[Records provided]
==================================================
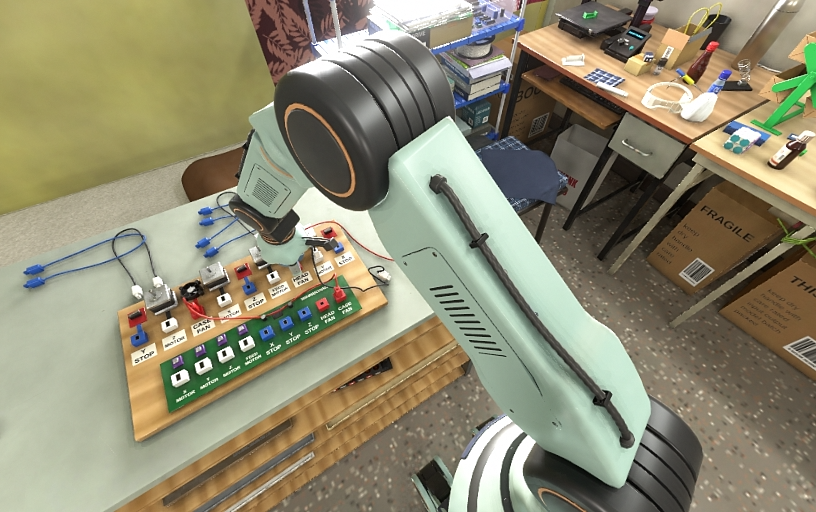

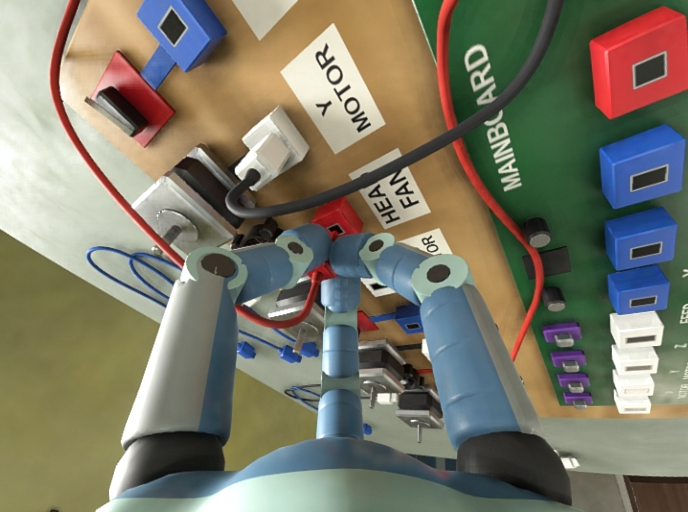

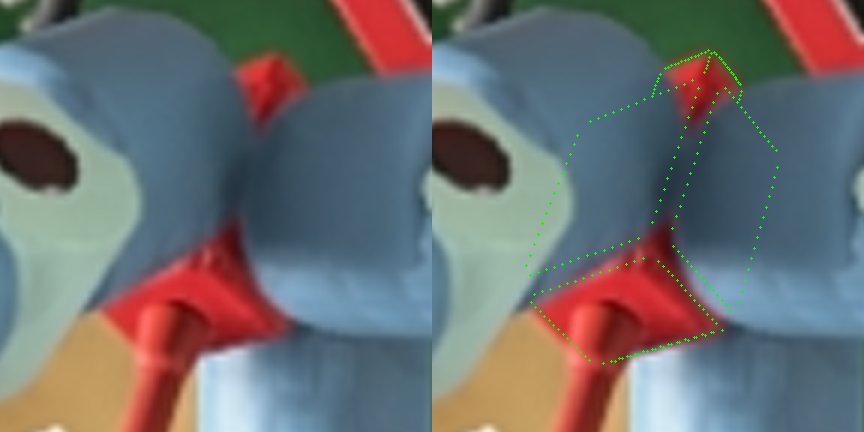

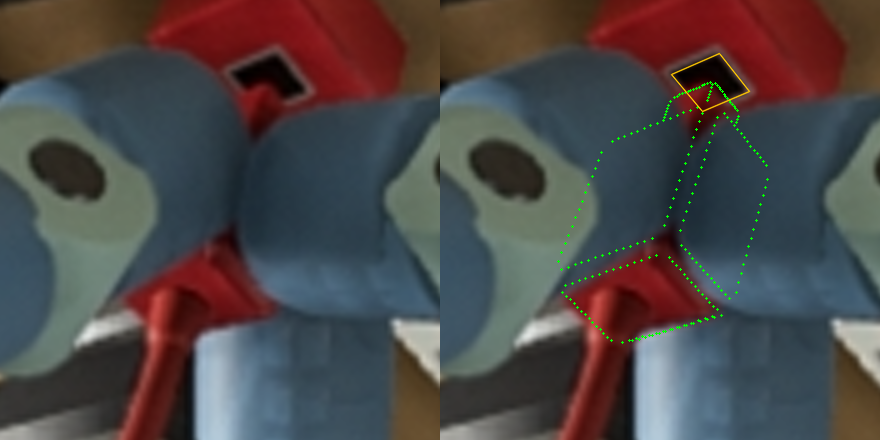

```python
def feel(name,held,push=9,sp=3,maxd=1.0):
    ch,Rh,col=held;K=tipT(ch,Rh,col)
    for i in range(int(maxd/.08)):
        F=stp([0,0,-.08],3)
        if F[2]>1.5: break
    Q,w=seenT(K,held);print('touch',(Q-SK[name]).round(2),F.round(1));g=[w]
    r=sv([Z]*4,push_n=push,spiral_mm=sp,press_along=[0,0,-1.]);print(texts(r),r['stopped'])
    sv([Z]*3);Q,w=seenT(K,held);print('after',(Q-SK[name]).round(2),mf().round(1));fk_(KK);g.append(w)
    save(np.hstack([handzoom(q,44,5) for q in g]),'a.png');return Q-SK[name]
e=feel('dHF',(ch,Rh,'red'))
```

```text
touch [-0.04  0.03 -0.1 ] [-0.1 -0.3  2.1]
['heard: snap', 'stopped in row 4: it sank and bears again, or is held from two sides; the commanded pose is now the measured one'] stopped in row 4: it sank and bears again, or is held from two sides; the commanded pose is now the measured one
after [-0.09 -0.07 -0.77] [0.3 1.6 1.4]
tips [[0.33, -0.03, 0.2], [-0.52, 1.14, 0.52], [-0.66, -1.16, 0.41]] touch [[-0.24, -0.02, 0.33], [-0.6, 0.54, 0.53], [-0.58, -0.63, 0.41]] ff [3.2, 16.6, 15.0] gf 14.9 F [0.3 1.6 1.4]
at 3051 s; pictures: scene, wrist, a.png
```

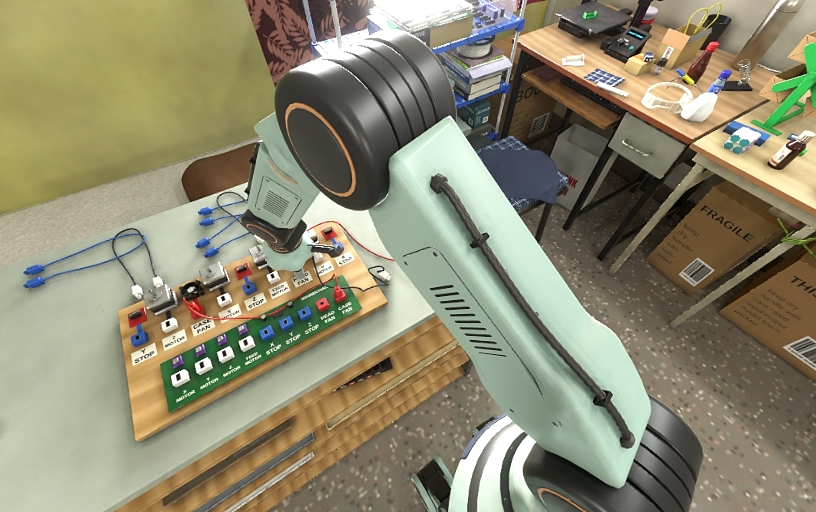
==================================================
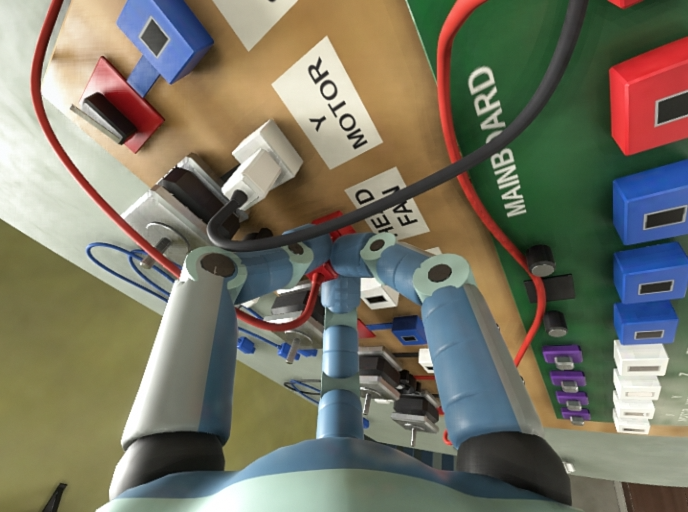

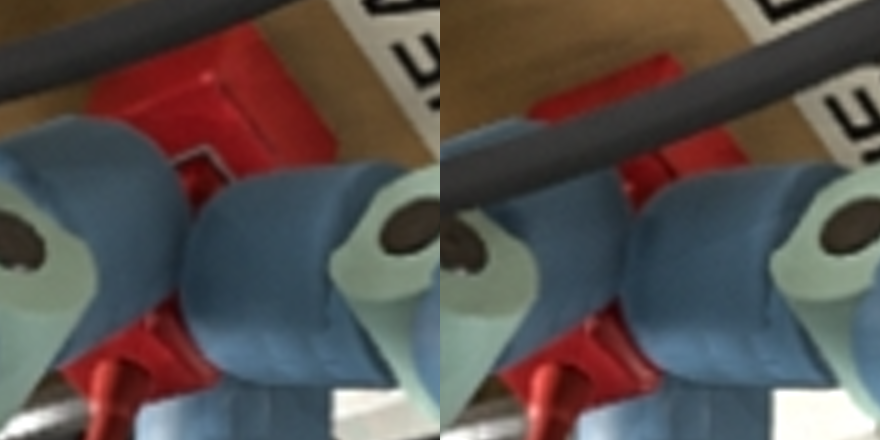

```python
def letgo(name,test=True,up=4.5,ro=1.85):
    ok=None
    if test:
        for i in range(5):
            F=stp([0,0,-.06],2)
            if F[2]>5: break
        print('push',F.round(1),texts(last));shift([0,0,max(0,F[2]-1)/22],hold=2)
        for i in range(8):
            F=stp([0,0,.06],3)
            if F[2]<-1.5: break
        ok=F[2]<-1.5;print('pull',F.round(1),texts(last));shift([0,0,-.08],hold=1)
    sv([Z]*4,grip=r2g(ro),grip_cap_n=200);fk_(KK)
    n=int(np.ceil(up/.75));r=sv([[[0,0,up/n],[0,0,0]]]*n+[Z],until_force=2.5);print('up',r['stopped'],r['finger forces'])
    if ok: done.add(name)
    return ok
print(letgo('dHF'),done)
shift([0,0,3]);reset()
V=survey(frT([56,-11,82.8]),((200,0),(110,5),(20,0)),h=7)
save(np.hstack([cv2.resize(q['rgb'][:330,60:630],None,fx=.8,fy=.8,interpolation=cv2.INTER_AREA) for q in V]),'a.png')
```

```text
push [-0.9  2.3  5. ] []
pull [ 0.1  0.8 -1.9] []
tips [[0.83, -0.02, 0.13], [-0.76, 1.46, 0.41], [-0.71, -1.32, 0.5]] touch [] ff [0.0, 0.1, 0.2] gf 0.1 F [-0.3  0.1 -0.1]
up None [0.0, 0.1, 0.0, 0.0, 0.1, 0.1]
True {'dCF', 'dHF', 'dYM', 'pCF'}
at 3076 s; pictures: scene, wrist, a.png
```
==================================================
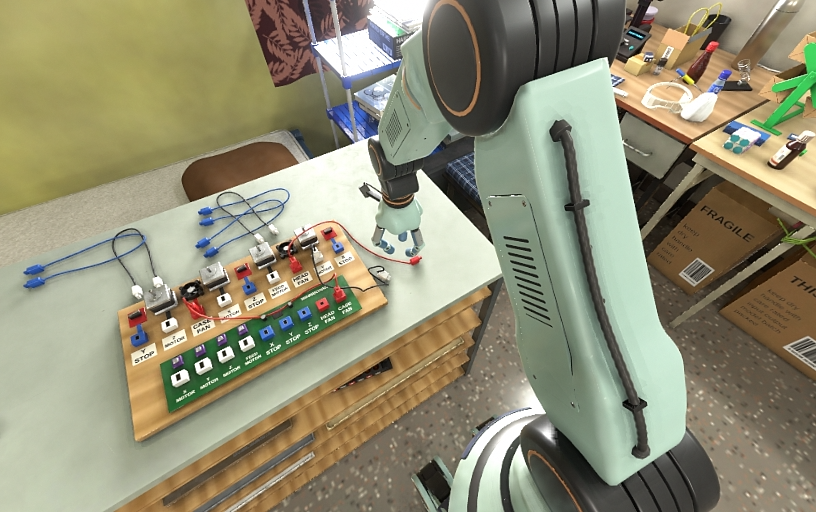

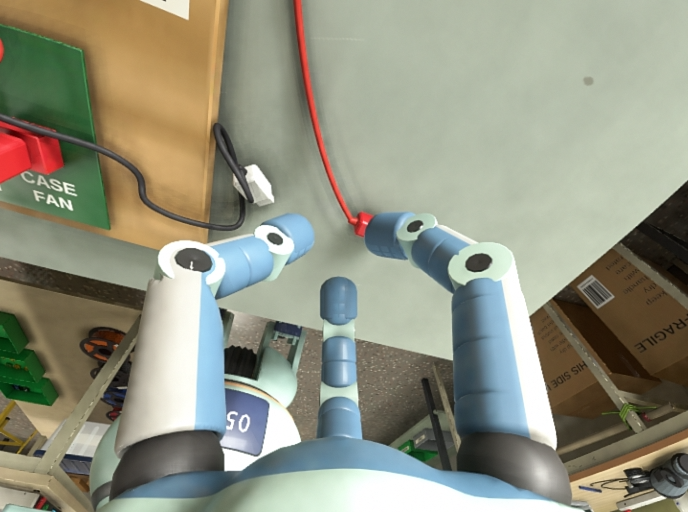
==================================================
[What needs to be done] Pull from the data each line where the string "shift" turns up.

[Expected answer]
        print('push',F.round(1),texts(last));shift([0,0,max(0,F[2]-1)/22],hold=2)
        ok=F[2]<-1.5;print('pull',F.round(1),texts(last));shift([0,0,-.08],hold=1)
shift([0,0,3]);reset()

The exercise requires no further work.